IRL makes an appearance each time there’s virtual interjection in real life. In other words, the acronymic slang can appear when there’s a reference to real life in the context of something virtual. It could be in the context of photography, moving pictures, social media, music, anything that translates and transports something without actual, tangibility. Here are some ways you can use IRL online.
When something’s too good to be true
Most of us are pros at killing the vibe when presented with information that’s simply too unreal to be real. It could be references to movies, celebrities, politics, books, or even parts of other people’s lives — which in fact, is glamorous even IRL.
This is an insecure and pessimistic streak, firstly. But, if it’s justifiable — you could use IRL to make your statement. For example:
- Damn. What a cheesy movie, dude. Why did you ever ask me to watch it?
Come on! It’s such a cute flick!! Look at those two!
It’s cute coz it’s on TV. Love never happens like that IRL.
Gee. Would you chill? It’s just a movie.
- Such horrid portrayal of the female body. Name three women who look like that IRL, please?
Can’t think of any, sis.
SMH. Pathetic. What do those girls even eat to sustain??!!
I guess they just hire a photoshop artist.
While referring to something out of the virtual context
If you’re talking about someone or something that’s on a screen and either questioning or wondering what they or it will be like in real life, go ahead, and strike the IRL. Like, ‘She has such great hair, man. Wonder what she does to get it like that IRL!’, *referring to a comic character* ‘Sometimes I fantasize what he’d be like if he were IRL’, or ‘Guess what? I met the creators of that YouTube channel IRL!!!!’.
While responding to or reusing relatable content
One of the more favorite use-cases for IRL is #relatable content. But, there’s one important criterion — the content has to be virtual. It doesn’t make sense otherwise. So, if you’re replying to a relatable meme, responding via commentary or texts to something relatable, or sending relatable content to someone, you can use IRL.
- OMG. This meme is SO you IRL.
- This cartoon’s face was me IRL when you got suspended.
- NGL, but mum is exactly like this IRL.
- I’m totally this panda IRL.
On-screen and IRL
This is a famous and interesting format of celebrity-focused content that attracts quite a lot of traction.

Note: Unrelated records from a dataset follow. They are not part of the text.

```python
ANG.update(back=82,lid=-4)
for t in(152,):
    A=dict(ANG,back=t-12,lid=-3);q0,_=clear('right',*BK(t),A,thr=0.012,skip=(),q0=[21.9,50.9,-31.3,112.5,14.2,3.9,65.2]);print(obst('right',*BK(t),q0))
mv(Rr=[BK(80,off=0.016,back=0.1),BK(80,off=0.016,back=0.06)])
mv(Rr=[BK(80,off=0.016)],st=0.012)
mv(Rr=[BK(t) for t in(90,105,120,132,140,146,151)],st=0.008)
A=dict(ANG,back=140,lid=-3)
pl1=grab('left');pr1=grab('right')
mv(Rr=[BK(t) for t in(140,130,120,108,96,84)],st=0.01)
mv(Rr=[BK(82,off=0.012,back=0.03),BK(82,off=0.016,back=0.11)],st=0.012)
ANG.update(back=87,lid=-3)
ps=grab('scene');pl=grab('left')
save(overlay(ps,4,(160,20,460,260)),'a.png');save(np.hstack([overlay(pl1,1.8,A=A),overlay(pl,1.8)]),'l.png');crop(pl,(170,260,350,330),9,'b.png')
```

It is exciting to see how a character looks in real life as a real person after watching them on-screen. Alongside using IRL for celebs of visual entertainment, you can also use it while referring to media personalities in other sectors.

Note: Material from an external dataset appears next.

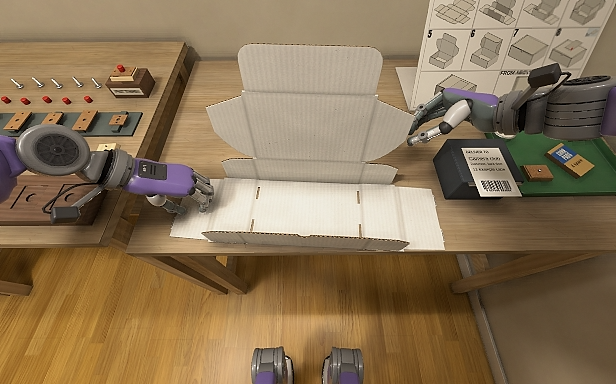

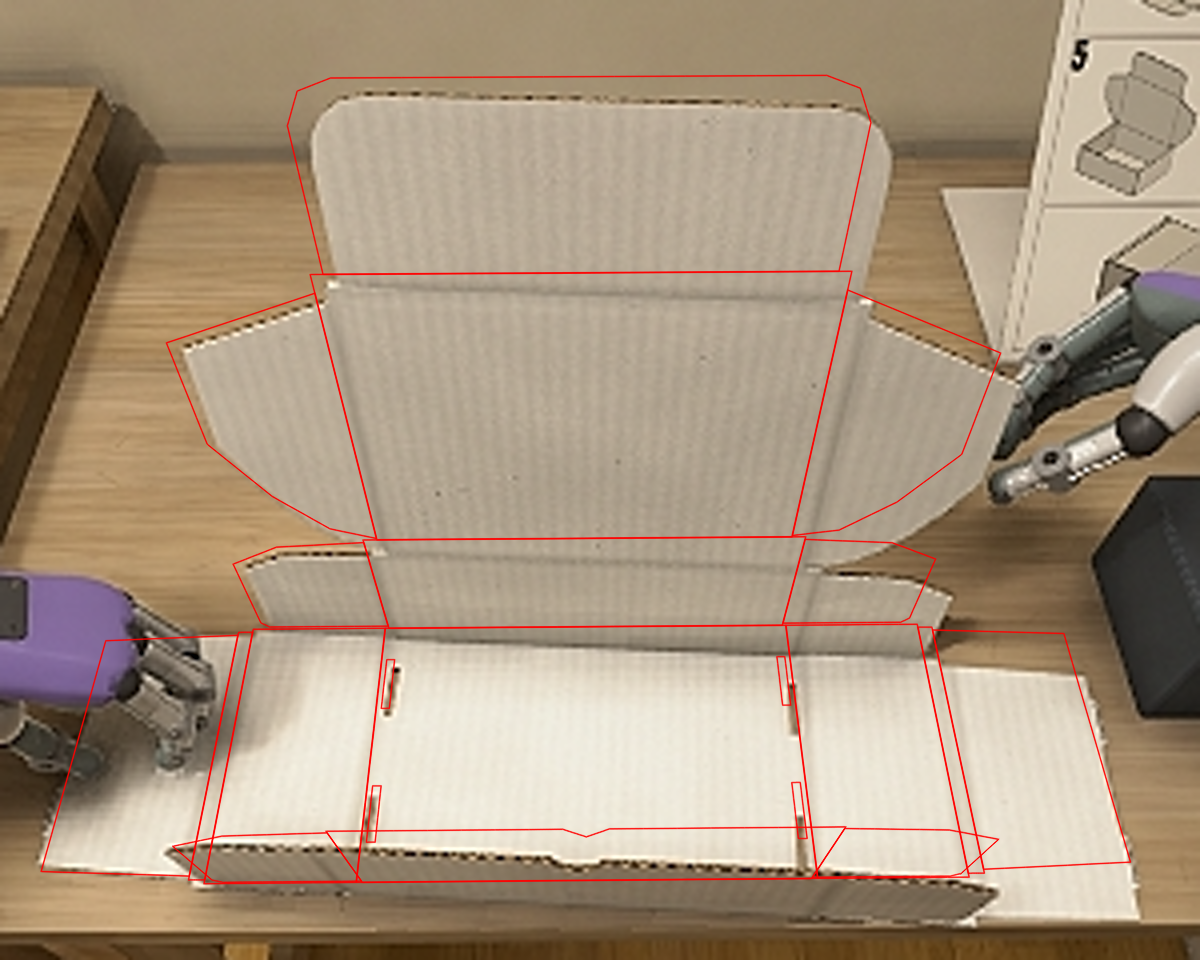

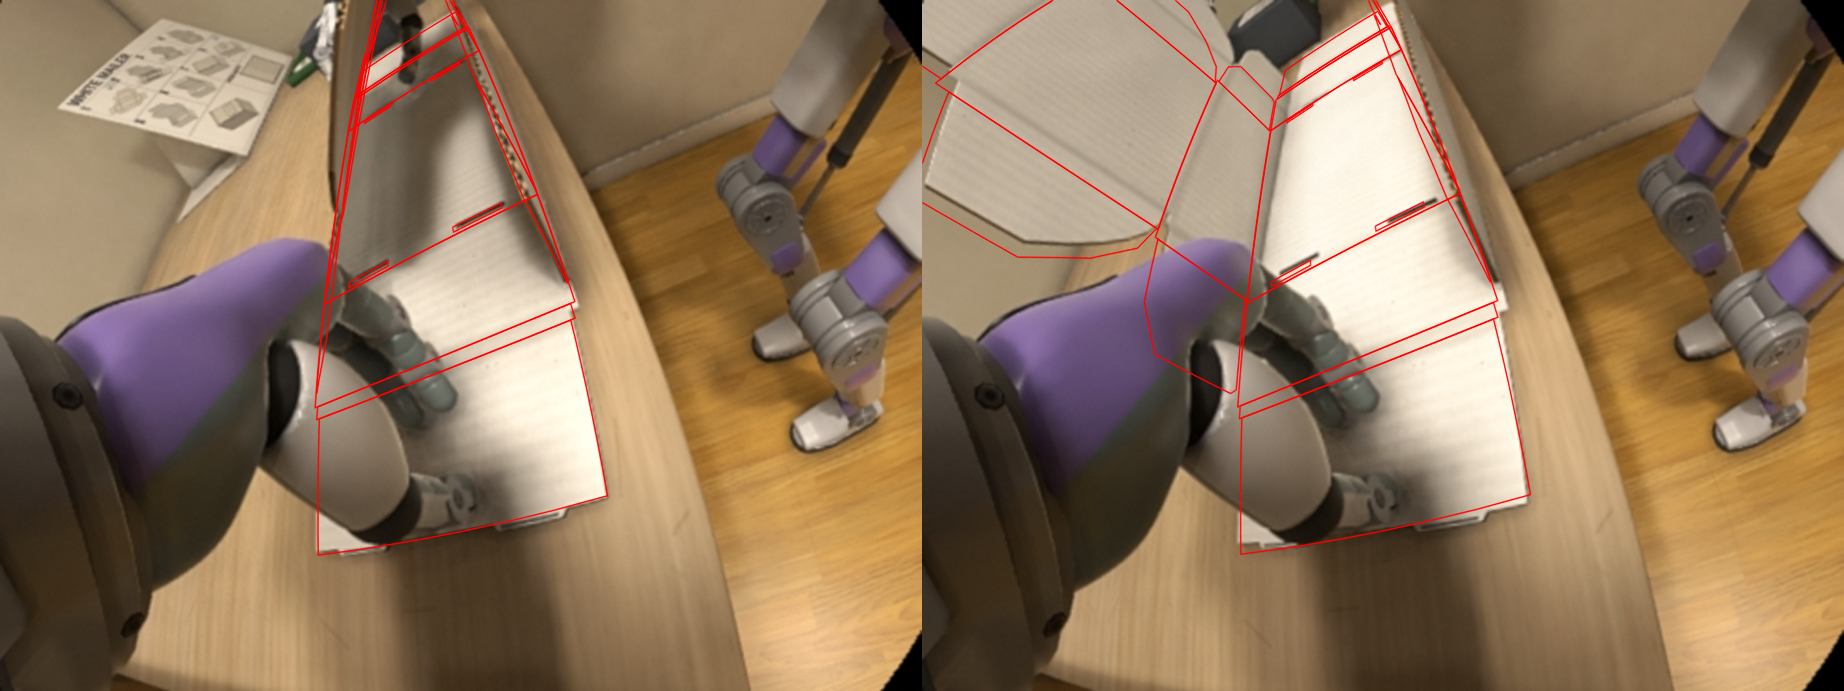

For instance, ‘___ looks exactly like her character IRL. What’s going on??’, ‘He may be a nice fit for the show, but seriously, he’s not so nice IRL’, or ‘Popular actors and how they look IRL’. This is a niche, particularly for those interested in creating and consuming pop culture news.

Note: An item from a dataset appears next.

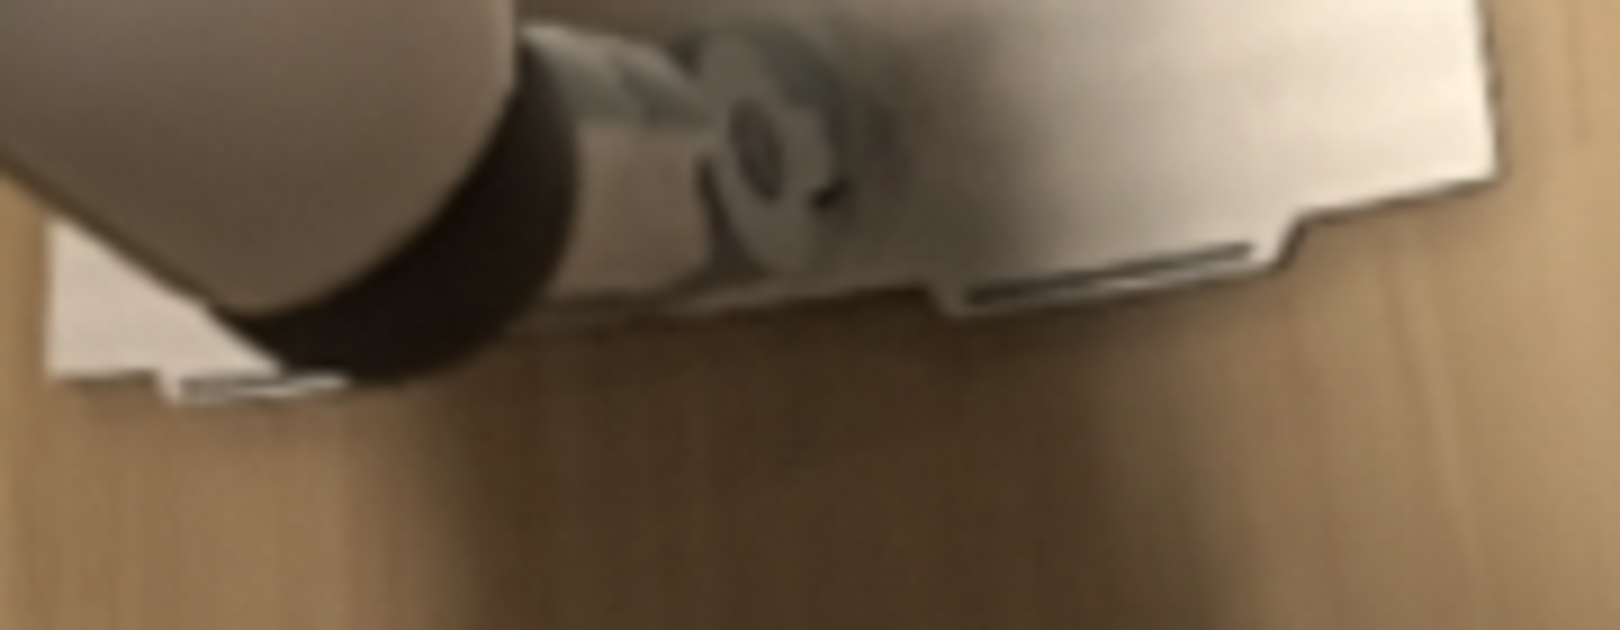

Fiction is not always close to reality. Most times, it’s nowhere close to it. If you’re calling out the obvious distinction between fiction and non-fiction, sharing hilarious content about how different things are IRL, or if you’re simply giving someone a reality check, use IRL.
- Those fancy clothes are just too funny IRL.
- But, girl. That’s a TV show for crying out loud!!! Things aren’t that way IRL!
- Life doesn’t work that way, love. Karma exists, but we don’t know it until it hits us IRL. We don’t live by a movie script and life is pretty uncertain, sadly.
- Why don’t we look like this IRL?
We edited our photos before sending them.
Ah. Right. Silly me
IRL is a simple internet slang that refers to real life, as we know and live it. It surfaces a crucial difference between real content on virtual platforms and real life. IRL is the defining acronym for so much about human society in the past 100 years.
We’ve created a virtual reality and thus, this rift between real-time and pre-set schedules. To ease things, we also created an acronym like IRL to refer to the reality that’s real, tangible, and non-fictional. In the present scenario, the slang does help quite a bit while talking about day-to-day, ordinary lives on otherwise filtered, and unreal platforms.